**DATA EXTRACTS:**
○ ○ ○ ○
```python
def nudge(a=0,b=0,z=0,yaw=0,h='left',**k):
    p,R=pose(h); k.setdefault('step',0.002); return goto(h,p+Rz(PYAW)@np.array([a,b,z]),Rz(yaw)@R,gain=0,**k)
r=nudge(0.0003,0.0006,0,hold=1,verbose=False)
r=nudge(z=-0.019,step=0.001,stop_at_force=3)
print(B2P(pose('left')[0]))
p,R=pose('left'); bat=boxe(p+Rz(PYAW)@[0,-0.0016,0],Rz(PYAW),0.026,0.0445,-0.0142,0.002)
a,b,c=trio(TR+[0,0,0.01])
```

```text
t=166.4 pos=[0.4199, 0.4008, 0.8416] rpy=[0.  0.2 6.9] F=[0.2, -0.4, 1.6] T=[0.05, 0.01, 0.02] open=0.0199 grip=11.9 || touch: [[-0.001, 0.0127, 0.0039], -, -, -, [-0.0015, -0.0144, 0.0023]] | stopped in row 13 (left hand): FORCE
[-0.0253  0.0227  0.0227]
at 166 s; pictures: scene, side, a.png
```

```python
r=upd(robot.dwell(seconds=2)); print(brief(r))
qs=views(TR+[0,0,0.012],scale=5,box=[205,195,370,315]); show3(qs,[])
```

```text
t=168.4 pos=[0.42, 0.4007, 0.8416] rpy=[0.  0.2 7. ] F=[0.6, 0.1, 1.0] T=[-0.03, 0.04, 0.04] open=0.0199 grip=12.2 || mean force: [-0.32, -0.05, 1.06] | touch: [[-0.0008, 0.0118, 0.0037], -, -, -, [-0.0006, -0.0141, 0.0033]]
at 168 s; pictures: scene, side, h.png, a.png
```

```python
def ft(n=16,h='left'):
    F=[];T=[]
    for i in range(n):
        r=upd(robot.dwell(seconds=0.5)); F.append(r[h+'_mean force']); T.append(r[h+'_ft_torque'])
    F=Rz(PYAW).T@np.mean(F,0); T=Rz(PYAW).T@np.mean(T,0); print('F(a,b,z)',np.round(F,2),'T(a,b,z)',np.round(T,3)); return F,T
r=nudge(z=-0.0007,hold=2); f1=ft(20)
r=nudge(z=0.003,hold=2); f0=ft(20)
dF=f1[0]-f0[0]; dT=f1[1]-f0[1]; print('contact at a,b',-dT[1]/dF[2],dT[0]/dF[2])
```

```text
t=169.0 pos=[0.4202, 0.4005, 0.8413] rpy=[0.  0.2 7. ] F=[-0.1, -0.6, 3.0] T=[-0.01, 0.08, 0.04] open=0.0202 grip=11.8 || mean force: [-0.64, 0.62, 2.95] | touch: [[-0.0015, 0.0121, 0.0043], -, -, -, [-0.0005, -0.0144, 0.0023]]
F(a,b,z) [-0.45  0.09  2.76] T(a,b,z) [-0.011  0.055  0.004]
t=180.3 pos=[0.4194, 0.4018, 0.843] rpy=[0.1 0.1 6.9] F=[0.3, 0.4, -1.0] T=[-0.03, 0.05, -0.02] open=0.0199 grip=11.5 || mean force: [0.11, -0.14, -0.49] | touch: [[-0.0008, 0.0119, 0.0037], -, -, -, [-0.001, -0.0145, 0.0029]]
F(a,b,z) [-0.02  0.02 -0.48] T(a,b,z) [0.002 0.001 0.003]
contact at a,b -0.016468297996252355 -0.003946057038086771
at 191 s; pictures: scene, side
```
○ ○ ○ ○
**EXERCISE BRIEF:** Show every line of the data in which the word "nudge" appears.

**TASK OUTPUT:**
def nudge(a=0,b=0,z=0,yaw=0,h='left',**k):
r=nudge(0.0003,0.0006,0,hold=1,verbose=False)
r=nudge(z=-0.019,step=0.001,stop_at_force=3)
r=nudge(z=-0.0007,hold=2); f1=ft(20)
r=nudge(z=0.003,hold=2); f0=ft(20)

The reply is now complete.